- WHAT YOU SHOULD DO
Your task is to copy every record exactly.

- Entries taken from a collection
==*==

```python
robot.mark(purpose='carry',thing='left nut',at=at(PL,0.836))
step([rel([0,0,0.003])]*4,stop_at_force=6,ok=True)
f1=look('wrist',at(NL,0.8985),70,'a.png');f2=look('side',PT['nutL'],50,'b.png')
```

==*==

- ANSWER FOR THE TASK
```python
robot.mark(purpose='carry',thing='left nut',at=at(PL,0.836))
step([rel([0,0,0.003])]*4,stop_at_force=6,ok=True)
f1=look('wrist',at(NL,0.8985),70,'a.png');f2=look('side',PT['nutL'],50,'b.png')
```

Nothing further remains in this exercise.